LE GRAND LYCEE D’ALGER

Au début de la conquête, se met en place un enseignement d'excellence en Algérie dont le lycée Bugeaud est une illustration.

Des débuts très modestes
Au lendemain de la prise d’Alger et au début de la conquête les autorités ne se préoccupent que fort peu de la création d’établissements scolaires, les opérations militaires restant l’objectif principal.
La première école libre ouvre le 27 mai 1833 à Alger sur une décision du baron Voirol. D’abord située rue Socgemah, puis rue du Sagittaire, c’est un modeste établissement qui compte au plus une vingtaine d’écoliers, fils de fonctionnaires, de militaires ou de colons de la première heure. Quatre professeurs y apportent des rudiments de connaissances à des élèves plus ou moins studieux.
Mais le nombre d’élèves va se développer rapidement et l’humble école devient vite inadaptée. La recherche de nouveaux espaces devient nécessaire et c’est une maison mauresque de la rue des Trois couleurs qui est choisie. Les 115 élèves qu’elle abrite deux ans plus tard vont se trouver de nouveau très à l’étroit.

La Création du Lycée d’Alger
En 1840 l’humble école, devenue entretemps collège, se voit attribuer par le Gouverneur Général Damrémont une ancienne caserne de janissaires située à l’entrée de la rue Bab-Azoun. Cette caserne transformée en établissement d’enseignement par l’architecte Guiauchain, avait été construite par le Pacha Hassan pour renforcer les défenses d’Alger après l’attaque de Charles Quint.
Les dortoirs, longues salles sombres aux fenêtres grillagées, qui dominent une falaise battue par la mer sont particulièrement  lugubres. Les classes des humanités ont été aménagées dans les anciennes écuries des janissaires.

L’Uniforme des collégiens

Pour conserver une apparence militaire à l’établissement, un vieux tambour va être affecté au collège. Il est là pour remplacer la frêle cloche qu’on entendait à peine. A l’heure des cours il donne le signal de l’entrée ou de la sortie par un roulement sonore, sous l’œil sévère des maîtres d’études,  tandis que les élèves défilent d’un air martial.
Les collégiens, qui dépendent encore de l’autorité militaire,  portent un uniforme bleu roi avec une casquette et une capote à galons d’or. Les boutons sont gravés de l’inscription « Collège d’Alger » et un ceinturon à écusson doré complète la tenue.
 C’est le 7 septembre 1848, dès la création de l’Académie d’Alger,  que le collège va prendre l’appellation de Lycée.
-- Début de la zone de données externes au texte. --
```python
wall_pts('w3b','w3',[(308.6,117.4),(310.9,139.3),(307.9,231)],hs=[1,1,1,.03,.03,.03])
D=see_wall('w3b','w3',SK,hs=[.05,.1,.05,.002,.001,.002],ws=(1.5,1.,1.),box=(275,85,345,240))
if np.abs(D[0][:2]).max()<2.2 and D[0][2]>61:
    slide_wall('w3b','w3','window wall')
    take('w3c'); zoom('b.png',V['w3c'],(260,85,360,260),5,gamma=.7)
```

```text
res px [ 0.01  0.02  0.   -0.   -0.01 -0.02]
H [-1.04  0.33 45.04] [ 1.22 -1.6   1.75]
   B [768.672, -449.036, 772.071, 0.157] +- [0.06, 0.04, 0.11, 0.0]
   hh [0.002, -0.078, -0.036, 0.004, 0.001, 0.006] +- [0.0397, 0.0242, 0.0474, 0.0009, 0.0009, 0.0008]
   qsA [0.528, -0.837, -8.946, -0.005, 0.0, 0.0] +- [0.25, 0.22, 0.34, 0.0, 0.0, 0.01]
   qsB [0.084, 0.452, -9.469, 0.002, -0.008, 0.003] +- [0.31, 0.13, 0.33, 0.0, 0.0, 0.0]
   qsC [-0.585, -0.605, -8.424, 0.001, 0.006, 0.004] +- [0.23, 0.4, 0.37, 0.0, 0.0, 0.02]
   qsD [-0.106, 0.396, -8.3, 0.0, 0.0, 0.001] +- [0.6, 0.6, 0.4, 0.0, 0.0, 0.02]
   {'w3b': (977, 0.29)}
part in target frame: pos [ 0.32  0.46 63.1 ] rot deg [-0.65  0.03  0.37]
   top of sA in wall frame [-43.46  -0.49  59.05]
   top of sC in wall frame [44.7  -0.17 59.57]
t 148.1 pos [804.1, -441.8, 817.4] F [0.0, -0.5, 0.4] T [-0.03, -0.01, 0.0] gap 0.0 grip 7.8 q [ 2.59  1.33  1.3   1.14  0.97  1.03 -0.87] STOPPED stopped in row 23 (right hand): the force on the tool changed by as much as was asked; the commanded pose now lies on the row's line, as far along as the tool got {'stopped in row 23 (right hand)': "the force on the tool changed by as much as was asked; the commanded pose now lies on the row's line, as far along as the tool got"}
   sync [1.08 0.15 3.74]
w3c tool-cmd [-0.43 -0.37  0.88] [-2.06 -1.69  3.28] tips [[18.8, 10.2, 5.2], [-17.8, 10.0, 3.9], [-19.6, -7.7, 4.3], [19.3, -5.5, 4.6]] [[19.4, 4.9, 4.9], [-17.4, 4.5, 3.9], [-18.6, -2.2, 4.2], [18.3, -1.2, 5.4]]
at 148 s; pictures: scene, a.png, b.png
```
Des conditions d’études de plus en plus précaires

En 1855, Napoléon III rend visite  aux 500 élèves du Lycée. C’est l’apothéose. Après avoir crié « Vive l’Empereur, vive l’Impératrice ! » ils se voient gratifiés d’un jour de congé.  
Mais le nombre d’élèves s’accroît toujours. En 1859 l’afflux est tel qu’il faut trouver un nouvel emplacement car les lycéens poursuivent leurs études dans des conditions très difficiles, malgré l’adjonction de locaux annexes situés dans une ancienne caserne d’artillerie.
 
Vers la construction d’un nouvel établissement

En février 1860, après de multiples tergiversations, le site d’un nouveau lycée est choisi. Il sera situé au delà des remparts de la Casbah à l’entrée du pauvre faubourg Bab-El-Oued. C’est une vaste esplanade au sol inégal, couvert de broussailles, de décombres, d’immondices et de traces d’anciennes sépultures. Sur la partie sud on voit encore les vieilles tombes des pachas et dans la partie basse, un vaste square.
C’est là que les condamnés militaires du Colonel Marengo y avaient aménagé en 1833 un jardin appelé « Jardin des condamnés » puis  « Jardin Marengo ».
Plus bas encore s’élève le Fort Neuf, appelé aussi « Bordj El Zoubia » (fort des immondices). Il domine une petite crique où à l’époque turque on démolissait les bateaux provenant des prises. Devenu prison militaire en 1843 le bâtiment sera plus tard démoli pour faire place à la caserne Pélissier.
Cette zone longtemps inoccupée porte le nom de Place Bab-El-Oued. (plus tard Place Jean Mermoz). C’était le lieu où l’on érigeait la guillotine les jours d’exécution des condamnés à mort.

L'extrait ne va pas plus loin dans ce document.